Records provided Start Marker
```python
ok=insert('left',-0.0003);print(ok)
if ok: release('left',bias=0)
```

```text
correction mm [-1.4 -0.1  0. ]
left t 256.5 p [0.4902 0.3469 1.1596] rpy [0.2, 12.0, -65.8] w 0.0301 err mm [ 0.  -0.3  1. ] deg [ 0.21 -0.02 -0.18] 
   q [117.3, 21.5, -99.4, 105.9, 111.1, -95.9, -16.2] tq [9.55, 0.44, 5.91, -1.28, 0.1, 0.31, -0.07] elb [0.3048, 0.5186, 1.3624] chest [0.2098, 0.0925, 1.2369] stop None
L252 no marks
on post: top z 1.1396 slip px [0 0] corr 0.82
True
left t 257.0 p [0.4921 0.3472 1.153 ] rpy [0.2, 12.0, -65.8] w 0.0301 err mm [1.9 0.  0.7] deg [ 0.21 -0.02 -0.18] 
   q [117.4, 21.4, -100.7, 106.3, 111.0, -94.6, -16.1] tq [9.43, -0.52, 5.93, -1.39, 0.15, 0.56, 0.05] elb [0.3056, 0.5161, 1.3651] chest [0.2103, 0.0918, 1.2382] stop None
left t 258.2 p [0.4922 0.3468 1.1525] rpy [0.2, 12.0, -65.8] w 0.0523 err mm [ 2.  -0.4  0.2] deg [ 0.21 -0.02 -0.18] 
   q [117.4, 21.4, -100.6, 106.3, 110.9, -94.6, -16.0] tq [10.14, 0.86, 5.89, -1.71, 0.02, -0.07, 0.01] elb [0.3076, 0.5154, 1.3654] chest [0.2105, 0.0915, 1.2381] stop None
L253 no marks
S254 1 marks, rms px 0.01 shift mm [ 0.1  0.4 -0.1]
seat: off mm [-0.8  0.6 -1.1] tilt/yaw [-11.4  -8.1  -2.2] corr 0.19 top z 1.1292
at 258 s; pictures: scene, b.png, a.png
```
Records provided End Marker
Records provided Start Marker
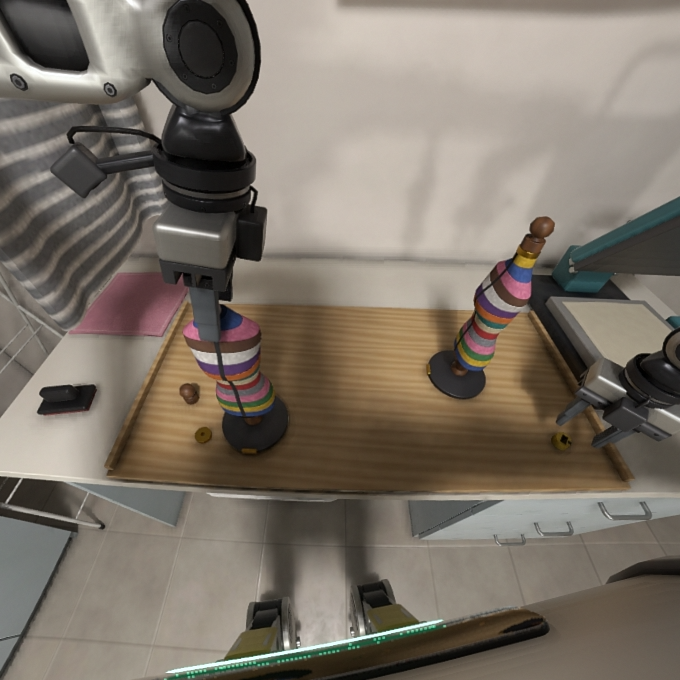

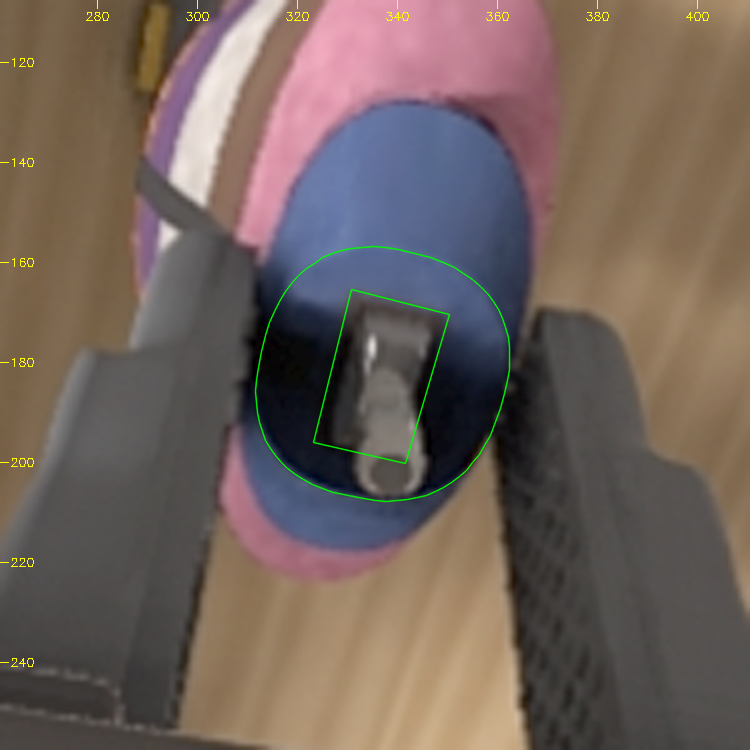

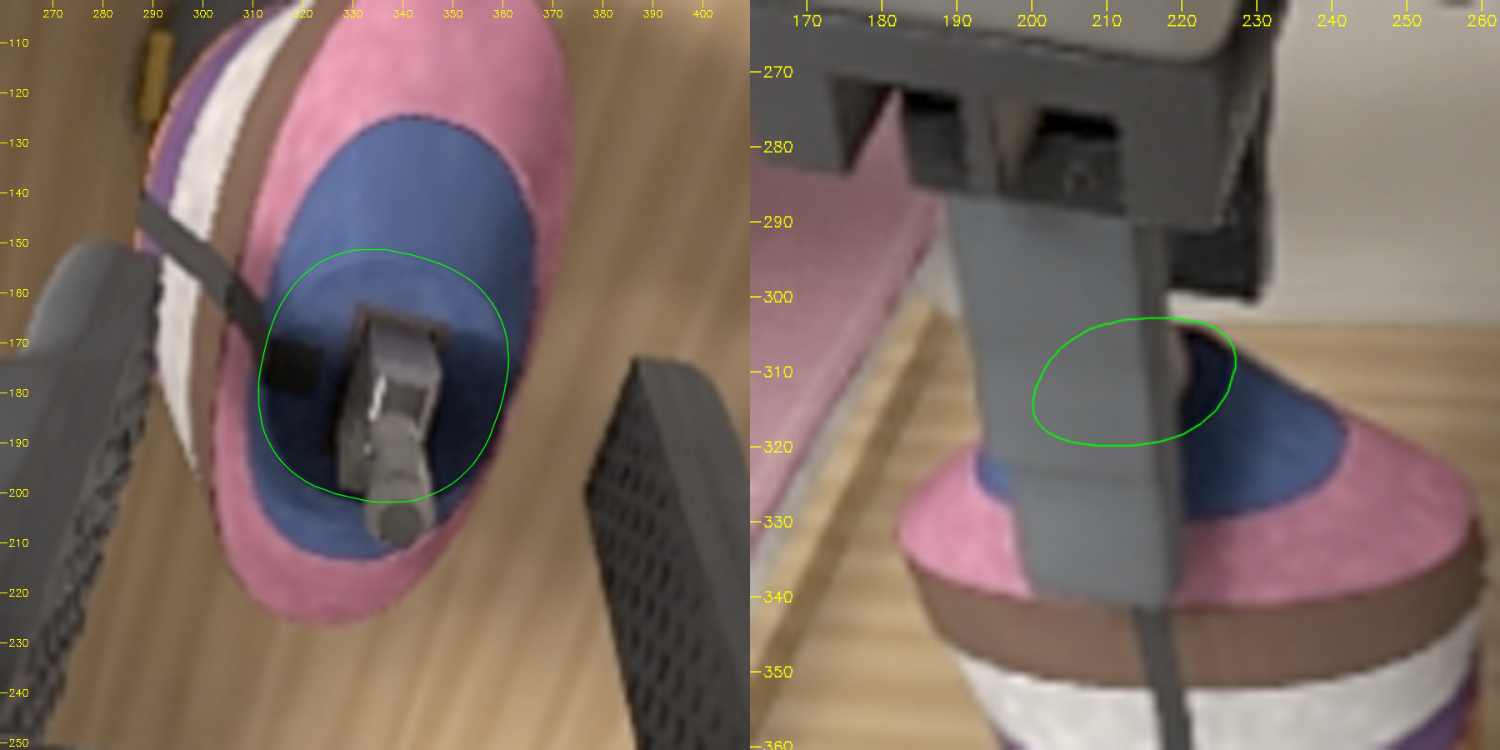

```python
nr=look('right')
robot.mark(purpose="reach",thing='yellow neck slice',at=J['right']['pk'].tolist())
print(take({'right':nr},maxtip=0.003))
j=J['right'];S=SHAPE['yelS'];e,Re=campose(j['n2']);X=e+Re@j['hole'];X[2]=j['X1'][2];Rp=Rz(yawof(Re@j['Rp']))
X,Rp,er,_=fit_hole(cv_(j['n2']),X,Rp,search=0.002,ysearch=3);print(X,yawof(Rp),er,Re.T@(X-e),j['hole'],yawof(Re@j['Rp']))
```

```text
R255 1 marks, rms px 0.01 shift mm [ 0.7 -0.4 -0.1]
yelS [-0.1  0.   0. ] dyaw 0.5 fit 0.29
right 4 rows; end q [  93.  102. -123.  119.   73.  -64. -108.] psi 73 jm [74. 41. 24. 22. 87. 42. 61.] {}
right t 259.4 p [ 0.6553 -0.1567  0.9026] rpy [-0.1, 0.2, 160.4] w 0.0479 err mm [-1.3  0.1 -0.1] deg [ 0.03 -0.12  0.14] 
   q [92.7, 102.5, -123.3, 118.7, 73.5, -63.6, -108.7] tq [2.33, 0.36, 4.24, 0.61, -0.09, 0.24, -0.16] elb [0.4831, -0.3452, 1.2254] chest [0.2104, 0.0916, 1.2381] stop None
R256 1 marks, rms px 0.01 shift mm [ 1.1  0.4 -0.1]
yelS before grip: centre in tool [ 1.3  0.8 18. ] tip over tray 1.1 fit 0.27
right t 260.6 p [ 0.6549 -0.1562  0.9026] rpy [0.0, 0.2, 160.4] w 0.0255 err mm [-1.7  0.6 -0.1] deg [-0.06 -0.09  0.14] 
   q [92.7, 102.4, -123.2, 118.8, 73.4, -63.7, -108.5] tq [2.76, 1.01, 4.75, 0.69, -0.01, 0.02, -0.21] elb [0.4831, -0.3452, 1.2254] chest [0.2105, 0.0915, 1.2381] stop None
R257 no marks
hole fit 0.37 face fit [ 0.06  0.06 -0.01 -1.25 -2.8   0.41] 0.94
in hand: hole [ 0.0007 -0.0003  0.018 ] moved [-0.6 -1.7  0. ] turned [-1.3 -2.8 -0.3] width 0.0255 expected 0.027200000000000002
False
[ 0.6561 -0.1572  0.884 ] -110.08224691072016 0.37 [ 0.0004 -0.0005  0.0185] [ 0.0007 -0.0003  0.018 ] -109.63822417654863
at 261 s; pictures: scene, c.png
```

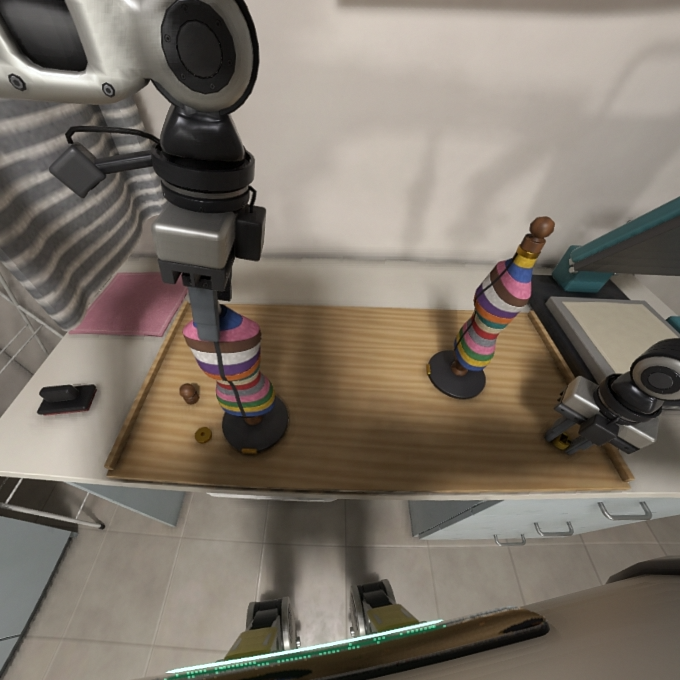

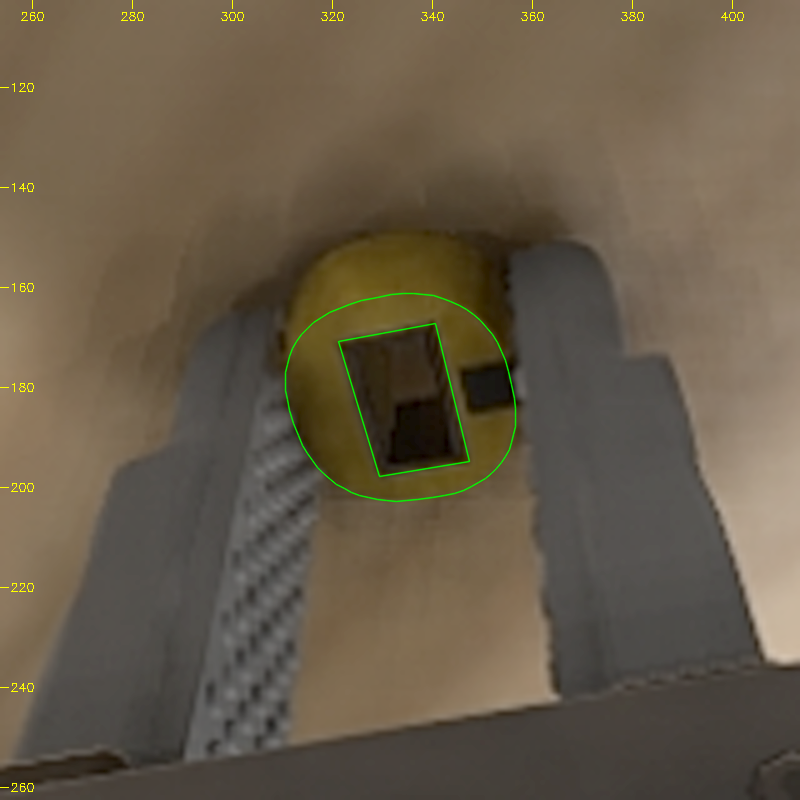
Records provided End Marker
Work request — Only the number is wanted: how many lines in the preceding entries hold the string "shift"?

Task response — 3